Hugh’s shoulders shook with silent laughter. “If I had been remotely hesitant in doing so, I would have been pursued from London by my furious family. They want you to come back, too—I daresay more than they want me back, after I confessed what I’d done.”
She blushed. “No, of course they want you . . .”
“Eliza.” He cupped her cheek. “I never told them how badly off my father left us. I thought I was protecting them, but really, I was only lying to them. You, on the other hand, never did. You were your kind, thoughtful, loving, considerate self, and—like me—once they knew you, they loved you.” He paused. “Well, not at all the same way that I love you, nor even as much, I’d wager, but they were adamant that I should do everything in my power to persuade you to come home.”
The wedding record crinkled between them.
“You’ve already said everything you needed to say to persuade me,” s
he told him.
His lips curved. “May I say it again?”
She nodded.
“I love you. I love you, I love you, I love you.” By the last time, her lips were forming the words in time with his. Hugh grinned, his dimple showing. “My lady. My beloved wife.”
“My beloved lord husband.” She went up on her toes and pressed her lips to his. “Take us home.”
Epilogue
Fourteen months later
Rosemere House
Cornwall
Sunlight crept through the draperies, stealing up the side of the bed and finally across her face. Eliza wrinkled her nose as the beam roused her from sleep.

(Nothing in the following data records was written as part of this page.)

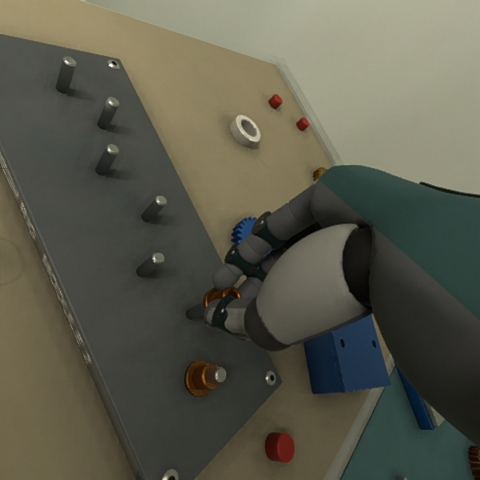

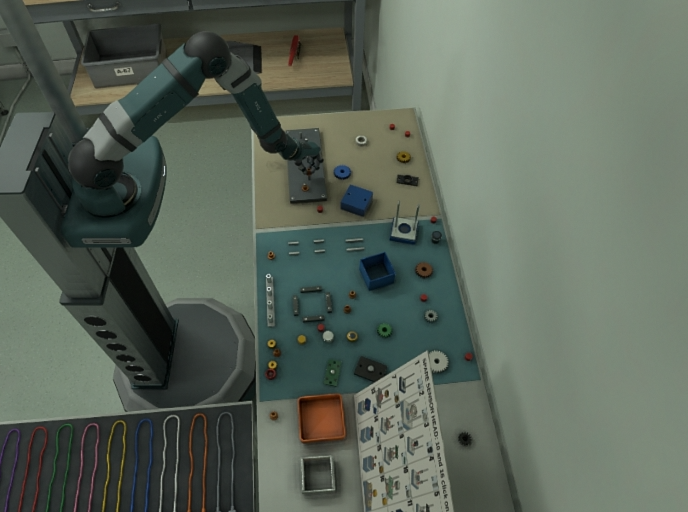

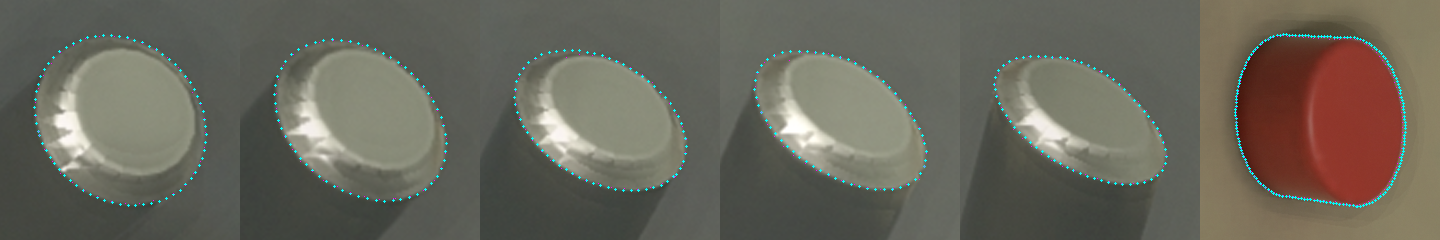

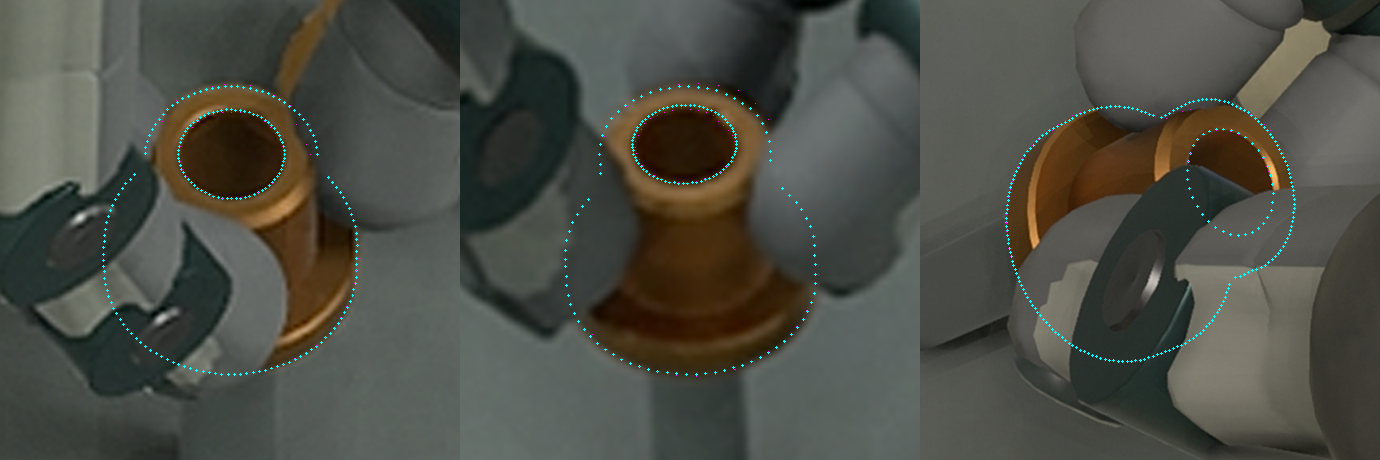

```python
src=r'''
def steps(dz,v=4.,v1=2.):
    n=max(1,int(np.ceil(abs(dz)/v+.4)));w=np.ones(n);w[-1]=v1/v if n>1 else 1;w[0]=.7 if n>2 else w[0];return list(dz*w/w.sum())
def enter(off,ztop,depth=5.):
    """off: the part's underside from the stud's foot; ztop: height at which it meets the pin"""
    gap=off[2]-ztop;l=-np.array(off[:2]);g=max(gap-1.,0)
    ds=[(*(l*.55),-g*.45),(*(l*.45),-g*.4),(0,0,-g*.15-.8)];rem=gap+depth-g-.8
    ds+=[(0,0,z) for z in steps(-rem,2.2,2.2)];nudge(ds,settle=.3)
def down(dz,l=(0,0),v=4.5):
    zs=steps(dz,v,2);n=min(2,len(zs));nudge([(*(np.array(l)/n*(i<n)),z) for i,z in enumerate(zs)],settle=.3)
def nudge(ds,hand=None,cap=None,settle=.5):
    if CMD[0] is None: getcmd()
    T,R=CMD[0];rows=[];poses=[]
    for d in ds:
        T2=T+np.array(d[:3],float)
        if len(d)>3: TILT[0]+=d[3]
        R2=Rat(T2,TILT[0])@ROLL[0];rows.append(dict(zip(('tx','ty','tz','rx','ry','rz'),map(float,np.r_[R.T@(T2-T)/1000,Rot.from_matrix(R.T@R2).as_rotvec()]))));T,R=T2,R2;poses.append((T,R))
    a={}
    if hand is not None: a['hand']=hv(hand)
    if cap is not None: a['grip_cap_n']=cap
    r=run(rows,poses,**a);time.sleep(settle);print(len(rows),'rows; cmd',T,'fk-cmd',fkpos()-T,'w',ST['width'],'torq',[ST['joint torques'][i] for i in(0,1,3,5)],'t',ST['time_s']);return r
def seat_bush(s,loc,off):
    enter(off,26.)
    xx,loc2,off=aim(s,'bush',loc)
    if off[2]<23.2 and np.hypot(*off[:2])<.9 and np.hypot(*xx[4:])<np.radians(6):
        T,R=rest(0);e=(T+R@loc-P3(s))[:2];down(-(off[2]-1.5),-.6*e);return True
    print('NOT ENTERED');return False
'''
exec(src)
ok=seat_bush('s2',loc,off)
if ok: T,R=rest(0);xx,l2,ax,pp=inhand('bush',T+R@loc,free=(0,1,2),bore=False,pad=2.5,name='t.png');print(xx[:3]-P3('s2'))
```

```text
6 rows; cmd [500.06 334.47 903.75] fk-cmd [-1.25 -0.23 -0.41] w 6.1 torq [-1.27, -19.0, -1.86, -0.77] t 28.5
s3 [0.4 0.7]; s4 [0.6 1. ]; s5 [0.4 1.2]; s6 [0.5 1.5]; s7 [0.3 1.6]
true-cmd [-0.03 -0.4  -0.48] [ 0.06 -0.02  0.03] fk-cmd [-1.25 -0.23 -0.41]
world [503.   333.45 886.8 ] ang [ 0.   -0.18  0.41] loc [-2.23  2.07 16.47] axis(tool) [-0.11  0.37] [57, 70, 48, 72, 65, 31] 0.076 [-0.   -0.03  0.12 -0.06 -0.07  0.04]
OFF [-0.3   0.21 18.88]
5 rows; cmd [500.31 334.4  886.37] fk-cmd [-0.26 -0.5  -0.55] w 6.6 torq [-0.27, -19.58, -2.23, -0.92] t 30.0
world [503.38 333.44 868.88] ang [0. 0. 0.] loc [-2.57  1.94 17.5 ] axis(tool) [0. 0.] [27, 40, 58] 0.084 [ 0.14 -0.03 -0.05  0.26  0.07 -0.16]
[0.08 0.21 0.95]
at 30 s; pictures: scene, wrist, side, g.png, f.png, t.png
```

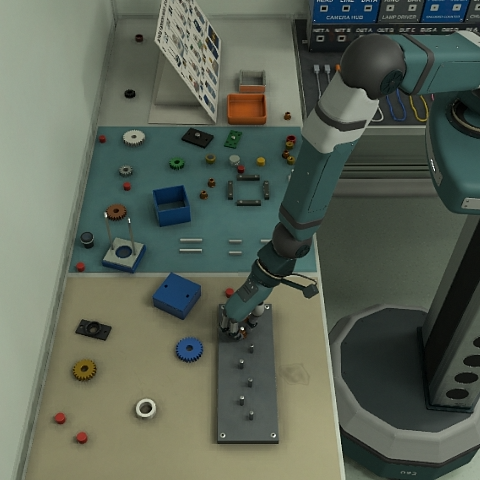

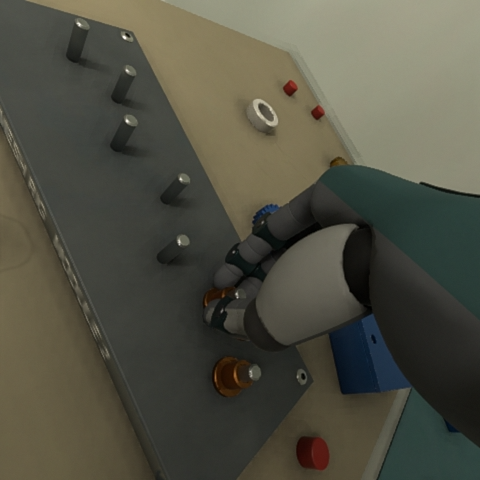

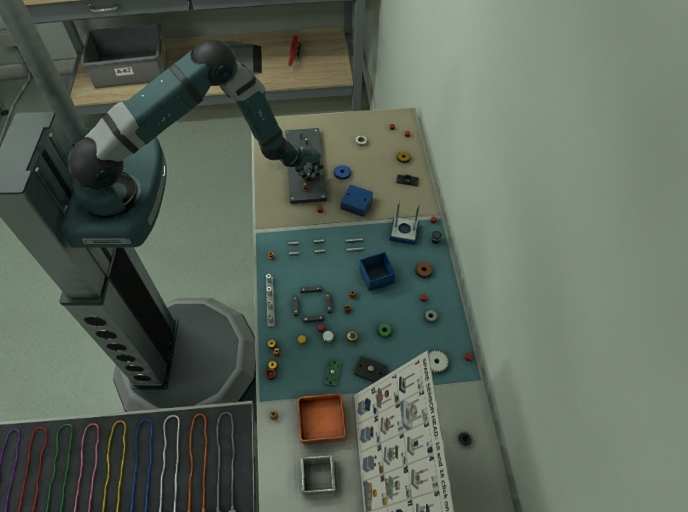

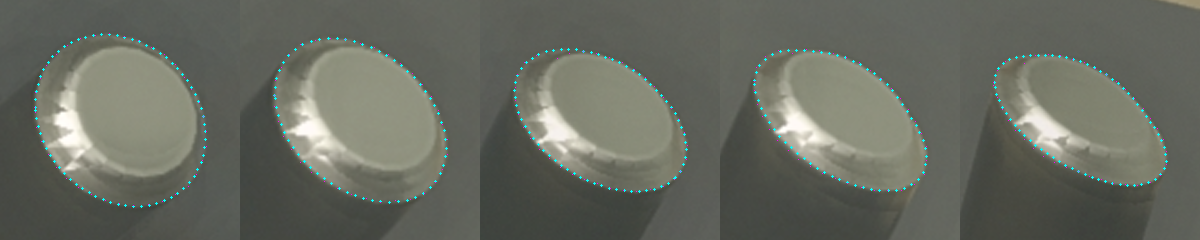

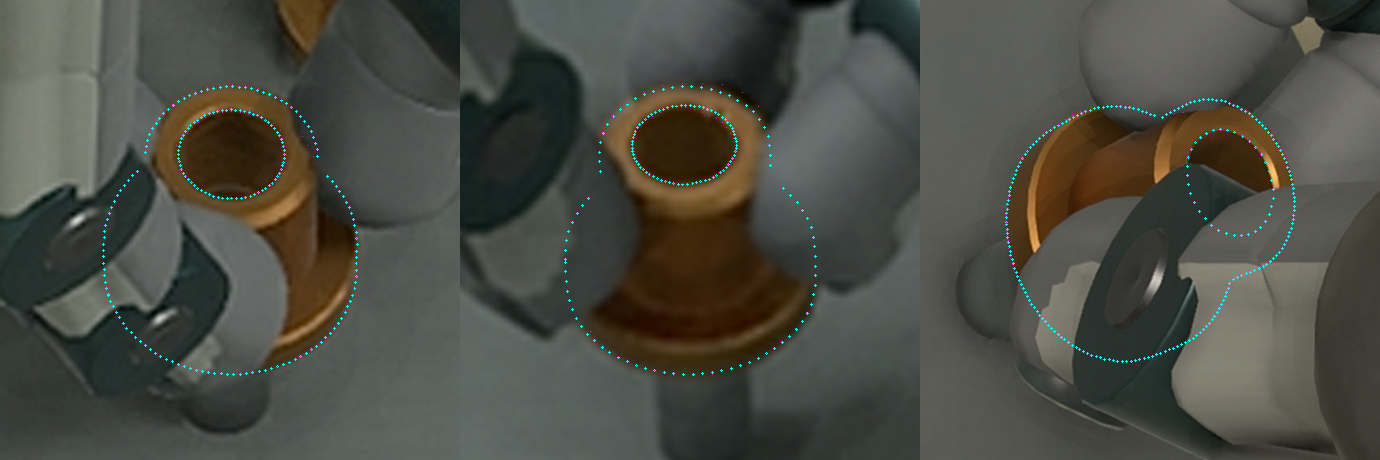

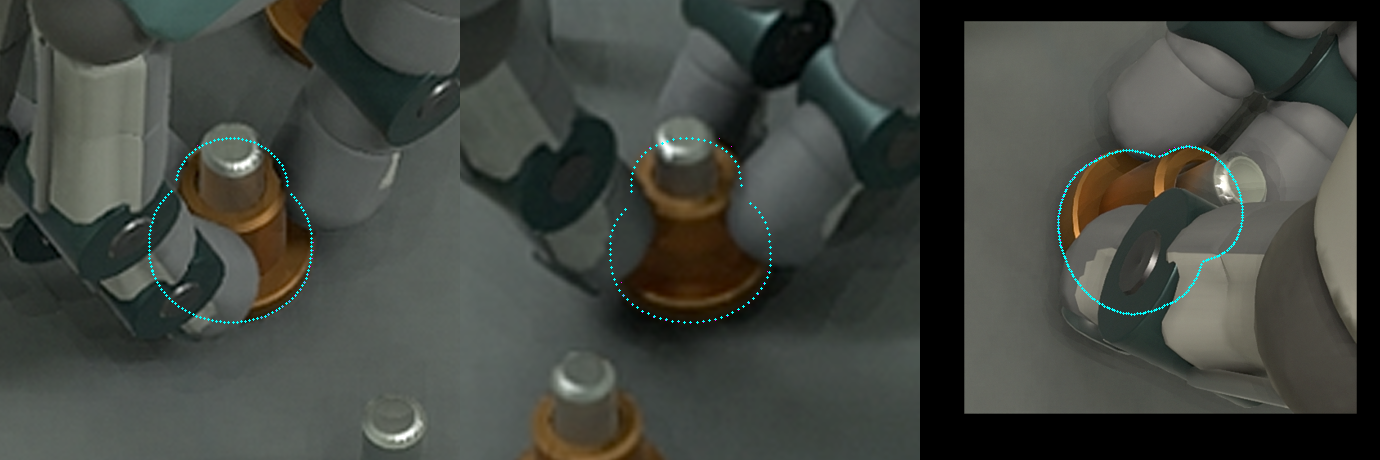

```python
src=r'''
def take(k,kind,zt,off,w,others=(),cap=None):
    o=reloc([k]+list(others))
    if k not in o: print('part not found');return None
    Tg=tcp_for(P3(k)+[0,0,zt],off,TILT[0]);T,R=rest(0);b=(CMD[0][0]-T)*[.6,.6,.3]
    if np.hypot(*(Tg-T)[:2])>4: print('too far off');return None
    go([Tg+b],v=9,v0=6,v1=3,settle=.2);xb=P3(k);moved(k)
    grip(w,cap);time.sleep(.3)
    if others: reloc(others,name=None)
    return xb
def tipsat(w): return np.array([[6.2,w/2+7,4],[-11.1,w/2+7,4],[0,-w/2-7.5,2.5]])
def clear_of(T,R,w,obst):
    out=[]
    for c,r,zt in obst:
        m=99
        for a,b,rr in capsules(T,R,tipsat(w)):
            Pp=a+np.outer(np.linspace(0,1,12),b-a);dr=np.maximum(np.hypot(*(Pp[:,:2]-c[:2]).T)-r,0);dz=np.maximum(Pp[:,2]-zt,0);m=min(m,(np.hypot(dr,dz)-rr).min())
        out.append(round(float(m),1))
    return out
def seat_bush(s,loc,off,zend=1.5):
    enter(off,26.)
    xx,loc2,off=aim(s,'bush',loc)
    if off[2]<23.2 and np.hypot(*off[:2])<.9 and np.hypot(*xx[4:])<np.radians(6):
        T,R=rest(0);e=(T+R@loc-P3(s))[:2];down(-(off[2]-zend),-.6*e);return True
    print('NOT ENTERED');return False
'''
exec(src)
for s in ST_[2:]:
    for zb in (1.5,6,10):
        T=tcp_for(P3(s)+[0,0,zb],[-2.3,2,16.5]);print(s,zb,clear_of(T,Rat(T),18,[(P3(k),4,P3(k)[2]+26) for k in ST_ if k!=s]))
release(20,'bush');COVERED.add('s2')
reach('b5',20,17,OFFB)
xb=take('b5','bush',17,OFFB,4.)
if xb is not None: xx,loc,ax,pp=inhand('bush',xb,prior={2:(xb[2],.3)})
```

“Shh,” came Hugh’s voice in her ear. His hand came to rest on her hip before stroking slowly up her side. “I was dreaming of a beautiful woman in my bed, and here I find one. My own sleeping beauty.”
She smiled without opening her eyes.
“My voluptuous sleeping beauty.” He cupped her breast with a low growl of approval.
“I’m not sleeping,” she whispered.
“Even better.” He kissed the nape of her neck. “I might persuade you to let me have my way with you.”
She laughed and twisted in his arms to face him. “I hope you will.”
His hands paused; his expression sharpened. “Yes?”
Eliza nodded. It had been a long time since he made love to her properly—too long. Hugh moaned, rolling over her and covering her face with kisses until she laughed again.
A sudden noise made them both freeze. Willy, in his basket by the hearth, raised his head. Eliza looked in concern toward the darkest corner of the room, but Hugh turned her face back to him. “Don’t make a sound,” he breathed. “Not one sound, Eliza.”
“Hugh! No—we can’t—oh my—” He put one hand over her mouth to stop her protest. His other hand had got under her nightdress and moved between her legs. She shook her head frantically, even as she spread her legs for him, but Hugh only gave her a wicked smile, and Eliza’s eyes rolled back in her head as he touched her in earnest.